Le 28 novembre 2012
Dans un article publié lundi, Steven Hoffman, professeur d'université qui s'intéresse aux politiques sanitaires, soutient que l'égalité, la démocratie et la santé devraient être les priorités du Canada en matière d'aide étrangère. Le ministre de la Coopération internationale, Julian Fantino, soutient pour sa part que le développement économique a lui aussi un rôle à jouer. M. Hoffman semble penser que l'Agence canadienne de développement international (ACDI) ne peut pas faire deux choses en même temps. La plupart des activités du secteur privé dans les pays en développement renforcent - plutôt qu'elles ne réduisent - l'engagement du Canada à l'égard de la démocratie et l'accès des plus démunis à des services de santé et d'éducation de base. La lutte contre la pauvreté menée grâce à l'aide au développement est une tâche complexe qui requiert des outils multiples et un portefeuille équilibré. Dans les pays en développement qui n'ont pas une économie locale vigoureuse, la viabilité est assurée par les subventions - ce qui n'encourage pas une croissance réelle.
Pour reprendre les paroles du Secrétaire général des Nations Unies, Ban Ki Moon, « l'Afrique n'a pas besoin de charité. L'Afrique a besoin d'investissements et de partenariats ». Cette réalité s'applique à tous les pays en développement. Un secteur privé qui fonctionne (avec des petites et moyennes entreprises et des multinationales florissantes) dans le cadre de politiques publiques intelligentes, transparentes, responsables et bien implantées fait partie intégrante d'un développement global. Cela ne signifie pas que nous abandonnons nos autres priorités en matière de développement international. Contrairement à ce que M. Hoffman affirme, l'ACDI reste un chef de file mondial dans les domaines de la gouvernance démocratique, des soins de santé de base et de l'éducation.
Notre gouvernement est fier de contribuer au renforcement des institutions démocratiques et à une saine gouvernance. En Haïti, par exemple, l'aide canadienne a permis de créer un système national d'identification et d'enregistrement civil, de sorte que 4,8 millions d'adultes (soit 85 % de la population adulte du pays) ont maintenant en main une carte d'identité nationale sécurisée qui leur permet d'obtenir des services essentiels et de participer aux élections qui décideront de leur avenir.

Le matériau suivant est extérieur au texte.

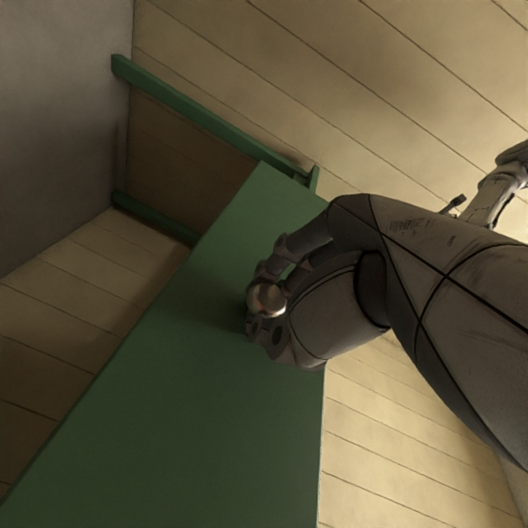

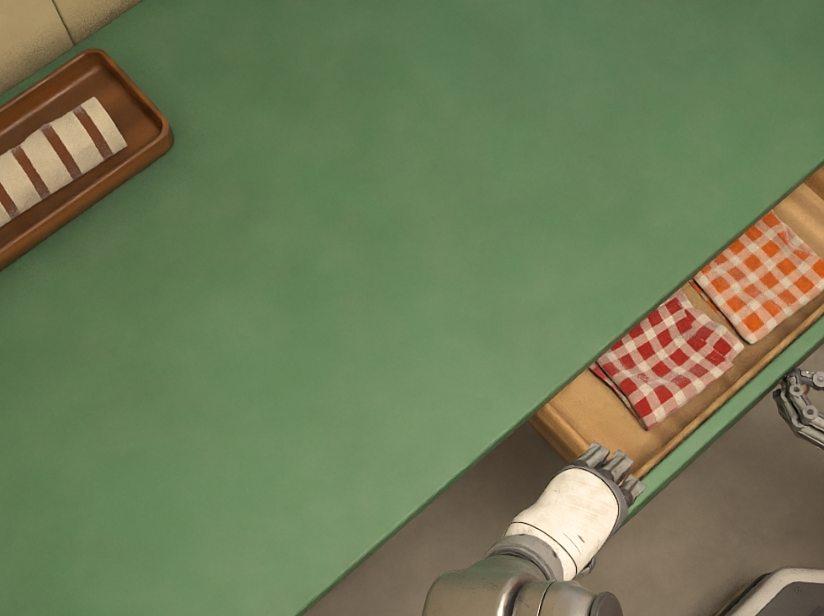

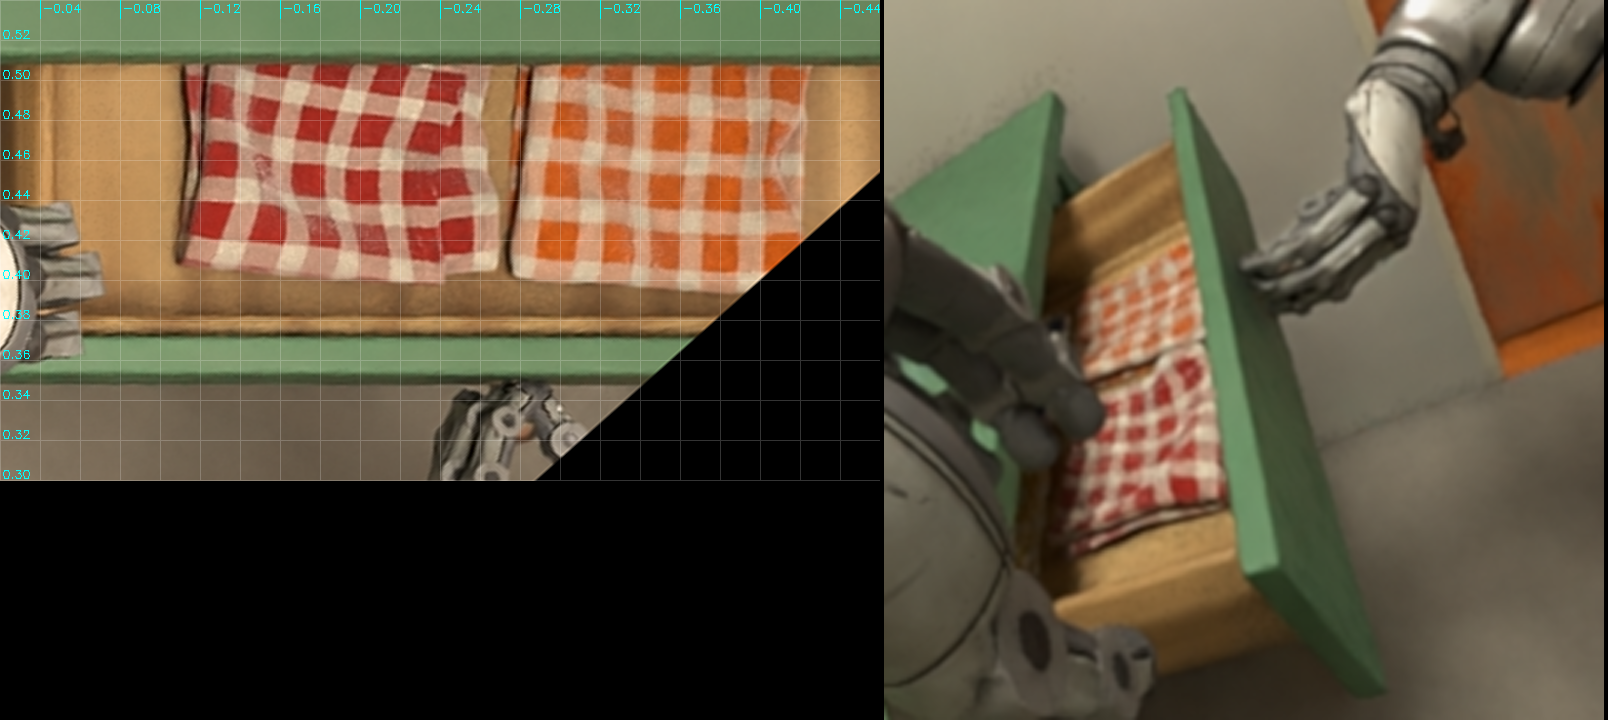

Au chapitre des soins de santé, nous apportons une aide aux populations les plus vulnérables du monde et les résultats sont stupéfiants. Ainsi, le Canada est un chef de file mondial dans la lutte menée contre la poliomyélite à l'échelle de la planète. À ce chapitre, nous obtenons des résultats qui marquent réellement un tournant. En Afghanistan, où le Canada est le premier donateur en importance pour l'éradication de la poliomyélite, la maladie est maintenant largement circonscrite au sud du pays. Notre appui a permis à plus de 7millions d'enfants afghans de continuer à être vaccinés contre la maladie. Ce résultat est une réalisation, parmi tant d'autres, dont les Canadiens et les Canadiennes peuvent être fiers - et que M. Hoffman a omis de reconnaître.
En fait, le Canada apporte une aide au développement qui prend diverses formes et qui permet d'obtenir des résultats mesurables. Il n'en reste pas moins que les efforts déployés pour transformer des institutions faibles et non démocratiques ou pour faciliter l'accès à des soins de santé de base ne permettront pas de résoudre le dilemme du développement lui-même. Les pays en développement doivent parvenir à une croissance économique qui repose sur le secteur privé, de façon à pouvoir fournir les services de base dont leurs citoyens ont besoin.